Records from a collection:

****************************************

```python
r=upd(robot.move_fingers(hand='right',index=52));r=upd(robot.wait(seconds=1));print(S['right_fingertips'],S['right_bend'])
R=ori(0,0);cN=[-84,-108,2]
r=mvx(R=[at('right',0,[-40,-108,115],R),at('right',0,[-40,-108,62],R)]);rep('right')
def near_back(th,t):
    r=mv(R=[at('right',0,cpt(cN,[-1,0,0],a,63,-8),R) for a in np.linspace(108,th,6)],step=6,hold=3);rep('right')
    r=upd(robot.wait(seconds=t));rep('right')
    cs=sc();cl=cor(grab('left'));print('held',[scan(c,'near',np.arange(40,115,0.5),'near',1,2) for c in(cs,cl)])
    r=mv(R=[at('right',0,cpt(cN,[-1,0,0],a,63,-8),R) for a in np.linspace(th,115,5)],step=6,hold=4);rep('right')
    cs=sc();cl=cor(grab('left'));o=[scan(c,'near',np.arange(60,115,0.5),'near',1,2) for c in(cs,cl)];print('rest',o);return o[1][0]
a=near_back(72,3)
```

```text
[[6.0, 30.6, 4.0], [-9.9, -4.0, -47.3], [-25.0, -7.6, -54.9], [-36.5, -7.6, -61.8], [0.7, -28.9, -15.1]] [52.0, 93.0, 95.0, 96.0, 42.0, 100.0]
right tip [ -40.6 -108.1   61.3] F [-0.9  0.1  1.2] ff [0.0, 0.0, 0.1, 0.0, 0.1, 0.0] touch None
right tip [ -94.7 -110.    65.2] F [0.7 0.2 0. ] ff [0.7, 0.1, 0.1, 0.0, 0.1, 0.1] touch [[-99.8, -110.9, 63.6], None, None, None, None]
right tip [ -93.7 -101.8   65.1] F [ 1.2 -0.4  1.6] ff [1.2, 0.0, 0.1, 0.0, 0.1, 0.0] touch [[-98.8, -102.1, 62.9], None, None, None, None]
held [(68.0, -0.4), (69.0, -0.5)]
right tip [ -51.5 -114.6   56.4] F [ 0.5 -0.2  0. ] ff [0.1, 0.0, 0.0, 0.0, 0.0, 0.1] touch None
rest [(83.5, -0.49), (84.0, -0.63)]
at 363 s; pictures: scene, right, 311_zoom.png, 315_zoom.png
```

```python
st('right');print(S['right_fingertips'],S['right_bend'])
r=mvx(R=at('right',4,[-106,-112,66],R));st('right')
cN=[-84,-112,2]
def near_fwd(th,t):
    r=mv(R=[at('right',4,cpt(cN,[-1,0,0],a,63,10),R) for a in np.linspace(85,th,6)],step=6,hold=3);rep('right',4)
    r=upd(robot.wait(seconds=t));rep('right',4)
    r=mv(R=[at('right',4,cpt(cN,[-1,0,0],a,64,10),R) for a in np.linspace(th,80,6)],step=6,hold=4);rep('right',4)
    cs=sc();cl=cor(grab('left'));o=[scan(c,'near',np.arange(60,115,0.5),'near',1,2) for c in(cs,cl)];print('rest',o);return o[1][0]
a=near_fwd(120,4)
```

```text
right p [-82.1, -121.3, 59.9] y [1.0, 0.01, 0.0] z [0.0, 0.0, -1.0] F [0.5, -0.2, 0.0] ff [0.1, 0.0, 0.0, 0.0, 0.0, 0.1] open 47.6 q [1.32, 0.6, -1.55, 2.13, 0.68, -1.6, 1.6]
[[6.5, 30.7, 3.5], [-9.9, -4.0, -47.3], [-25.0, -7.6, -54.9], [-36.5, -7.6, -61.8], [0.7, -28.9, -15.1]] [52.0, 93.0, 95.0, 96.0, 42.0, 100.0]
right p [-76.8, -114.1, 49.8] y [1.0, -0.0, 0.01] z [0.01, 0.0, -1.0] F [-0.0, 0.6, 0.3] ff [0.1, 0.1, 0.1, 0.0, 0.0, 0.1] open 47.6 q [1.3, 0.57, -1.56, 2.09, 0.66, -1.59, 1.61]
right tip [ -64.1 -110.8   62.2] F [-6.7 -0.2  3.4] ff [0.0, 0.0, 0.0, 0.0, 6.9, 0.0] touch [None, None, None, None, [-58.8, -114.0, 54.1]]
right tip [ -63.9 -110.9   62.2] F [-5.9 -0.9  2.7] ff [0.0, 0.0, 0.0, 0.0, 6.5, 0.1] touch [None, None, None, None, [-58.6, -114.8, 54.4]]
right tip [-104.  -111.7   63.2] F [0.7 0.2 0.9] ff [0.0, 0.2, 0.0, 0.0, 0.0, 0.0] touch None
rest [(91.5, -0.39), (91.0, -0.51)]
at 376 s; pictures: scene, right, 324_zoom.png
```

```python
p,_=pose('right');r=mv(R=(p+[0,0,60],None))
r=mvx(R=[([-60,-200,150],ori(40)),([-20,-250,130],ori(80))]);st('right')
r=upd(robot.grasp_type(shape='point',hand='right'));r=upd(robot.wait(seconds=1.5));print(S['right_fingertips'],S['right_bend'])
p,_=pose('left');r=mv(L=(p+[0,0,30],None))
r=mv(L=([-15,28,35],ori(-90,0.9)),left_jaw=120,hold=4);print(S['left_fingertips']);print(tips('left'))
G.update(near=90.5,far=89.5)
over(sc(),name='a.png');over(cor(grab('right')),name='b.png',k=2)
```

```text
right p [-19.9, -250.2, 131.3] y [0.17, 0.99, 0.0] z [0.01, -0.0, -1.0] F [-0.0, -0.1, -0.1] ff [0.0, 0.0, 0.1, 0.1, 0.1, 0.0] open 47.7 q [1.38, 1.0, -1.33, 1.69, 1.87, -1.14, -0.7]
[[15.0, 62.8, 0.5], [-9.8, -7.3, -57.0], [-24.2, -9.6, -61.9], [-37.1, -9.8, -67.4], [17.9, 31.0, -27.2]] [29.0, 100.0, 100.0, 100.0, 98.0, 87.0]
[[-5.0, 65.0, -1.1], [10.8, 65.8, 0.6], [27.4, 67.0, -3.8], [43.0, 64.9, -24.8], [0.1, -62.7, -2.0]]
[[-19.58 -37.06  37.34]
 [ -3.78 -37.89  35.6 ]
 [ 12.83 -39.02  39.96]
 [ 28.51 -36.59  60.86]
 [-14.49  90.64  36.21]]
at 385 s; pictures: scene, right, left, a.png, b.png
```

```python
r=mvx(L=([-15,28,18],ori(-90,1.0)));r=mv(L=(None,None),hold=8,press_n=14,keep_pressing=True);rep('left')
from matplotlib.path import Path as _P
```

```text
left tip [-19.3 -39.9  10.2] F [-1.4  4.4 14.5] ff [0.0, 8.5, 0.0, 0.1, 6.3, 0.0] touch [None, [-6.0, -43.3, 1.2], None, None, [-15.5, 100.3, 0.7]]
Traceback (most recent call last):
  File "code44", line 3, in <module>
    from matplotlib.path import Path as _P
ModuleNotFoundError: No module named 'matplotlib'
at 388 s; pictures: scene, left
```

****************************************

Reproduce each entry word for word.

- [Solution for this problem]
```python
r=upd(robot.move_fingers(hand='right',index=52));r=upd(robot.wait(seconds=1));print(S['right_fingertips'],S['right_bend'])
R=ori(0,0);cN=[-84,-108,2]
r=mvx(R=[at('right',0,[-40,-108,115],R),at('right',0,[-40,-108,62],R)]);rep('right')
def near_back(th,t):
    r=mv(R=[at('right',0,cpt(cN,[-1,0,0],a,63,-8),R) for a in np.linspace(108,th,6)],step=6,hold=3);rep('right')
    r=upd(robot.wait(seconds=t));rep('right')
    cs=sc();cl=cor(grab('left'));print('held',[scan(c,'near',np.arange(40,115,0.5),'near',1,2) for c in(cs,cl)])
    r=mv(R=[at('right',0,cpt(cN,[-1,0,0],a,63,-8),R) for a in np.linspace(th,115,5)],step=6,hold=4);rep('right')
    cs=sc();cl=cor(grab('left'));o=[scan(c,'near',np.arange(60,115,0.5),'near',1,2) for c in(cs,cl)];print('rest',o);return o[1][0]
a=near_back(72,3)
```

```text
[[6.0, 30.6, 4.0], [-9.9, -4.0, -47.3], [-25.0, -7.6, -54.9], [-36.5, -7.6, -61.8], [0.7, -28.9, -15.1]] [52.0, 93.0, 95.0, 96.0, 42.0, 100.0]
right tip [ -40.6 -108.1   61.3] F [-0.9  0.1  1.2] ff [0.0, 0.0, 0.1, 0.0, 0.1, 0.0] touch None
right tip [ -94.7 -110.    65.2] F [0.7 0.2 0. ] ff [0.7, 0.1, 0.1, 0.0, 0.1, 0.1] touch [[-99.8, -110.9, 63.6], None, None, None, None]
right tip [ -93.7 -101.8   65.1] F [ 1.2 -0.4  1.6] ff [1.2, 0.0, 0.1, 0.0, 0.1, 0.0] touch [[-98.8, -102.1, 62.9], None, None, None, None]
held [(68.0, -0.4), (69.0, -0.5)]
right tip [ -51.5 -114.6   56.4] F [ 0.5 -0.2  0. ] ff [0.1, 0.0, 0.0, 0.0, 0.0, 0.1] touch None
rest [(83.5, -0.49), (84.0, -0.63)]
at 363 s; pictures: scene, right, 311_zoom.png, 315_zoom.png
```

```python
st('right');print(S['right_fingertips'],S['right_bend'])
r=mvx(R=at('right',4,[-106,-112,66],R));st('right')
cN=[-84,-112,2]
def near_fwd(th,t):
    r=mv(R=[at('right',4,cpt(cN,[-1,0,0],a,63,10),R) for a in np.linspace(85,th,6)],step=6,hold=3);rep('right',4)
    r=upd(robot.wait(seconds=t));rep('right',4)
    r=mv(R=[at('right',4,cpt(cN,[-1,0,0],a,64,10),R) for a in np.linspace(th,80,6)],step=6,hold=4);rep('right',4)
    cs=sc();cl=cor(grab('left'));o=[scan(c,'near',np.arange(60,115,0.5),'near',1,2) for c in(cs,cl)];print('rest',o);return o[1][0]
a=near_fwd(120,4)
```

```text
right p [-82.1, -121.3, 59.9] y [1.0, 0.01, 0.0] z [0.0, 0.0, -1.0] F [0.5, -0.2, 0.0] ff [0.1, 0.0, 0.0, 0.0, 0.0, 0.1] open 47.6 q [1.32, 0.6, -1.55, 2.13, 0.68, -1.6, 1.6]
[[6.5, 30.7, 3.5], [-9.9, -4.0, -47.3], [-25.0, -7.6, -54.9], [-36.5, -7.6, -61.8], [0.7, -28.9, -15.1]] [52.0, 93.0, 95.0, 96.0, 42.0, 100.0]
right p [-76.8, -114.1, 49.8] y [1.0, -0.0, 0.01] z [0.01, 0.0, -1.0] F [-0.0, 0.6, 0.3] ff [0.1, 0.1, 0.1, 0.0, 0.0, 0.1] open 47.6 q [1.3, 0.57, -1.56, 2.09, 0.66, -1.59, 1.61]
right tip [ -64.1 -110.8   62.2] F [-6.7 -0.2  3.4] ff [0.0, 0.0, 0.0, 0.0, 6.9, 0.0] touch [None, None, None, None, [-58.8, -114.0, 54.1]]
right tip [ -63.9 -110.9   62.2] F [-5.9 -0.9  2.7] ff [0.0, 0.0, 0.0, 0.0, 6.5, 0.1] touch [None, None, None, None, [-58.6, -114.8, 54.4]]
right tip [-104.  -111.7   63.2] F [0.7 0.2 0.9] ff [0.0, 0.2, 0.0, 0.0, 0.0, 0.0] touch None
rest [(91.5, -0.39), (91.0, -0.51)]
at 376 s; pictures: scene, right, 324_zoom.png
```

```python
p,_=pose('right');r=mv(R=(p+[0,0,60],None))
r=mvx(R=[([-60,-200,150],ori(40)),([-20,-250,130],ori(80))]);st('right')
r=upd(robot.grasp_type(shape='point',hand='right'));r=upd(robot.wait(seconds=1.5));print(S['right_fingertips'],S['right_bend'])
p,_=pose('left');r=mv(L=(p+[0,0,30],None))
r=mv(L=([-15,28,35],ori(-90,0.9)),left_jaw=120,hold=4);print(S['left_fingertips']);print(tips('left'))
G.update(near=90.5,far=89.5)
over(sc(),name='a.png');over(cor(grab('right')),name='b.png',k=2)
```

```text
right p [-19.9, -250.2, 131.3] y [0.17, 0.99, 0.0] z [0.01, -0.0, -1.0] F [-0.0, -0.1, -0.1] ff [0.0, 0.0, 0.1, 0.1, 0.1, 0.0] open 47.7 q [1.38, 1.0, -1.33, 1.69, 1.87, -1.14, -0.7]
[[15.0, 62.8, 0.5], [-9.8, -7.3, -57.0], [-24.2, -9.6, -61.9], [-37.1, -9.8, -67.4], [17.9, 31.0, -27.2]] [29.0, 100.0, 100.0, 100.0, 98.0, 87.0]
[[-5.0, 65.0, -1.1], [10.8, 65.8, 0.6], [27.4, 67.0, -3.8], [43.0, 64.9, -24.8], [0.1, -62.7, -2.0]]
[[-19.58 -37.06  37.34]
 [ -3.78 -37.89  35.6 ]
 [ 12.83 -39.02  39.96]
 [ 28.51 -36.59  60.86]
 [-14.49  90.64  36.21]]
at 385 s; pictures: scene, right, left, a.png, b.png
```

```python
r=mvx(L=([-15,28,18],ori(-90,1.0)));r=mv(L=(None,None),hold=8,press_n=14,keep_pressing=True);rep('left')
from matplotlib.path import Path as _P
```

```text
left tip [-19.3 -39.9  10.2] F [-1.4  4.4 14.5] ff [0.0, 8.5, 0.0, 0.1, 6.3, 0.0] touch [None, [-6.0, -43.3, 1.2], None, None, [-15.5, 100.3, 0.7]]
Traceback (most recent call last):
  File "code44", line 3, in <module>
    from matplotlib.path import Path as _P
ModuleNotFoundError: No module named 'matplotlib'
at 388 s; pictures: scene, left
```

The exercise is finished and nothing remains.